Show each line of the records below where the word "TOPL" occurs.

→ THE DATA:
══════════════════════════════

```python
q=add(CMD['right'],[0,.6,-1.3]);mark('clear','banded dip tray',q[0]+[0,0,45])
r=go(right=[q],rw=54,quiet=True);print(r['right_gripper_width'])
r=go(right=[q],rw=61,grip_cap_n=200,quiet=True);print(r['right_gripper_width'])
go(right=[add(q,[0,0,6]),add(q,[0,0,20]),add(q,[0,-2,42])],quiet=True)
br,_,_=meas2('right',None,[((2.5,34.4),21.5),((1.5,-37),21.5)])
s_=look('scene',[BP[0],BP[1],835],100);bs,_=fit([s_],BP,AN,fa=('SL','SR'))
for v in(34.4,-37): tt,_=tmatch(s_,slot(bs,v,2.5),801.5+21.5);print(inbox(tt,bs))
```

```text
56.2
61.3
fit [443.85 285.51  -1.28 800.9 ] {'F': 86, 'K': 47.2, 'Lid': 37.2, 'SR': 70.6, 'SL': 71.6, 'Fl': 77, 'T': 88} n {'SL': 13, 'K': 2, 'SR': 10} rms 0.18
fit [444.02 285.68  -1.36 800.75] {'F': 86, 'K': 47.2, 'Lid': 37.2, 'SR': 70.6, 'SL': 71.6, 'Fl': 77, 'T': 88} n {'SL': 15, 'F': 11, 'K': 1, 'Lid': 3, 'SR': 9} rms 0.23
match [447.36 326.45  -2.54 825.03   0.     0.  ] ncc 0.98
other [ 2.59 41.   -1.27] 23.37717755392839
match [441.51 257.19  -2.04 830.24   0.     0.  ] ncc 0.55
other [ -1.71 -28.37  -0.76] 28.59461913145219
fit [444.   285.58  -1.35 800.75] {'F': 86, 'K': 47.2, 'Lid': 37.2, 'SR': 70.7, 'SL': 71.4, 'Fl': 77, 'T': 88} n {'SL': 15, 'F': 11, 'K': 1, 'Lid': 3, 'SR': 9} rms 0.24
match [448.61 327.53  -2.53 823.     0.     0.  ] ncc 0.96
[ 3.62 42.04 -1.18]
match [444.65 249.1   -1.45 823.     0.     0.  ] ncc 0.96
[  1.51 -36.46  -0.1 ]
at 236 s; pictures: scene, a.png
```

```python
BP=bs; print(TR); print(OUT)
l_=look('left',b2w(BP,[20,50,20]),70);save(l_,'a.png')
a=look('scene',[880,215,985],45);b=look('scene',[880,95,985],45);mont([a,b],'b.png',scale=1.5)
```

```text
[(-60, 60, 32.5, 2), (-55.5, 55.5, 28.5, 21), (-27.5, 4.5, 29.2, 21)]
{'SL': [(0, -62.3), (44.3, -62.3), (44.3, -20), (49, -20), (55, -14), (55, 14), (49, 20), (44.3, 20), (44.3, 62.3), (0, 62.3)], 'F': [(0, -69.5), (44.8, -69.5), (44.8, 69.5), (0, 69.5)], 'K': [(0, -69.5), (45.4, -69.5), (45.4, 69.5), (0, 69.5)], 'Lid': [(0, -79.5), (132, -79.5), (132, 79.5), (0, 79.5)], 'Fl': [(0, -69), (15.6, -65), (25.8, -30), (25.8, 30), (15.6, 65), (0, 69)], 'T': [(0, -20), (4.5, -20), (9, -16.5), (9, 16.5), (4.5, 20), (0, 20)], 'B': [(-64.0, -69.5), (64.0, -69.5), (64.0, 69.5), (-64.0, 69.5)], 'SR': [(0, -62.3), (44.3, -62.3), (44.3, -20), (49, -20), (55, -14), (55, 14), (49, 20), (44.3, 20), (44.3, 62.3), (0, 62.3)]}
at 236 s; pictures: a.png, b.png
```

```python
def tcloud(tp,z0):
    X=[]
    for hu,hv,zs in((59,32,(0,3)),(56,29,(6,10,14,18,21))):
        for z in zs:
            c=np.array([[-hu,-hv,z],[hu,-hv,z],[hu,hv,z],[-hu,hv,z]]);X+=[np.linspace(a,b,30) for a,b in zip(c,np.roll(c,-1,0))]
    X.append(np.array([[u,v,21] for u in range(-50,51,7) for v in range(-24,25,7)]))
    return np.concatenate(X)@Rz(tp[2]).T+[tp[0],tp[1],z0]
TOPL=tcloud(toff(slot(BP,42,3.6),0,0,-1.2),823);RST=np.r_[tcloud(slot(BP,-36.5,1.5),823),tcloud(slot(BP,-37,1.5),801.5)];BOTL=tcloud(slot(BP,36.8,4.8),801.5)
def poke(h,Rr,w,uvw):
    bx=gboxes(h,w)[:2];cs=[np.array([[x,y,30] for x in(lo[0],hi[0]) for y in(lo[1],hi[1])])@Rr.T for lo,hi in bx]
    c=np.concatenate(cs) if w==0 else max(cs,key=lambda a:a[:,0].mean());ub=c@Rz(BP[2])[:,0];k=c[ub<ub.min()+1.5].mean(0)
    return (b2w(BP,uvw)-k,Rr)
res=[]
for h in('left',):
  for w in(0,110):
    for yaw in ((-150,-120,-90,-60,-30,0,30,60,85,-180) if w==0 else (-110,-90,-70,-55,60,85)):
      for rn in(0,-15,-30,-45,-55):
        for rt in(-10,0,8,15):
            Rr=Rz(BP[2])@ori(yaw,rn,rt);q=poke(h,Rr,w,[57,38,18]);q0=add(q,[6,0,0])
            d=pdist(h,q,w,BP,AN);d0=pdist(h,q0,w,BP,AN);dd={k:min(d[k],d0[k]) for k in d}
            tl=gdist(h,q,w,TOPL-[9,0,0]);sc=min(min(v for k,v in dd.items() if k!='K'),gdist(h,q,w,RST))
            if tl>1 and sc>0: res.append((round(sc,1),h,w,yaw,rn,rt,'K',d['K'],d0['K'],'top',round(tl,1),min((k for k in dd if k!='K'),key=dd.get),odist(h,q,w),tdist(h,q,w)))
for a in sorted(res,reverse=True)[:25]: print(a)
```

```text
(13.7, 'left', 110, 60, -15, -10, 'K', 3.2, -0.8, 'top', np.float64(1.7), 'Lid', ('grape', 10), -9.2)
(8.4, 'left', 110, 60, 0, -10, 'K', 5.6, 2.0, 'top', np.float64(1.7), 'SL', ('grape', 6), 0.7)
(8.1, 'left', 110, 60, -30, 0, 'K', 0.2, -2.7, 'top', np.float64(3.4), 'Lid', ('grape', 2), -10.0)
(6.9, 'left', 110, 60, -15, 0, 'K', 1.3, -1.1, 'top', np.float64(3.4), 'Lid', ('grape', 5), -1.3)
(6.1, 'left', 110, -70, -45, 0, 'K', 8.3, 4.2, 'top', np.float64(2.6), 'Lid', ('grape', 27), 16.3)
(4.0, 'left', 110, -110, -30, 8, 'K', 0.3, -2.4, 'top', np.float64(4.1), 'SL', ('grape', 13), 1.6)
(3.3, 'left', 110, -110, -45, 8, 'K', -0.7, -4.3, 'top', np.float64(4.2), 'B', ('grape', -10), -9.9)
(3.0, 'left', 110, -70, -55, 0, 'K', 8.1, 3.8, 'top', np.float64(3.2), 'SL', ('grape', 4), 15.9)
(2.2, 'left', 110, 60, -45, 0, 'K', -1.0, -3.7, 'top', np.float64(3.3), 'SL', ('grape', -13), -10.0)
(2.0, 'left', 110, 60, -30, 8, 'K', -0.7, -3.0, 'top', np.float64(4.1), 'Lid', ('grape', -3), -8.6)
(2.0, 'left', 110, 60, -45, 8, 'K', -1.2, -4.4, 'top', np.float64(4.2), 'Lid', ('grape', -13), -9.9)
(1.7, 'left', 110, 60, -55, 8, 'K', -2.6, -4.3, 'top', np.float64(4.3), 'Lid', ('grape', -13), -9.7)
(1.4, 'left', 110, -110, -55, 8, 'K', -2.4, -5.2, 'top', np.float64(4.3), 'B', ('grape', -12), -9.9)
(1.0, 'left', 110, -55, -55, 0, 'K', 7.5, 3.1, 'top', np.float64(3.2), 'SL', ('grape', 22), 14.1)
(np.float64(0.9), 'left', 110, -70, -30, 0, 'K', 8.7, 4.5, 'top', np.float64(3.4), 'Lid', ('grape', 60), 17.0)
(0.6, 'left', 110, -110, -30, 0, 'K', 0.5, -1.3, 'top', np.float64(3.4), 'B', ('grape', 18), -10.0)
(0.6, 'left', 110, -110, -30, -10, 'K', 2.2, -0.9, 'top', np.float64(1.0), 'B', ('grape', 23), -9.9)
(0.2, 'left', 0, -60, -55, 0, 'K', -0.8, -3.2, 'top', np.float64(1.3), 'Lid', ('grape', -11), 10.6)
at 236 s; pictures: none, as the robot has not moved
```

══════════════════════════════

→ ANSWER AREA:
TOPL=tcloud(toff(slot(BP,42,3.6),0,0,-1.2),823);RST=np.r_[tcloud(slot(BP,-36.5,1.5),823),tcloud(slot(BP,-37,1.5),801.5)];BOTL=tcloud(slot(BP,36.8,4.8),801.5)
            tl=gdist(h,q,w,TOPL-[9,0,0]);sc=min(min(v for k,v in dd.items() if k!='K'),gdist(h,q,w,RST))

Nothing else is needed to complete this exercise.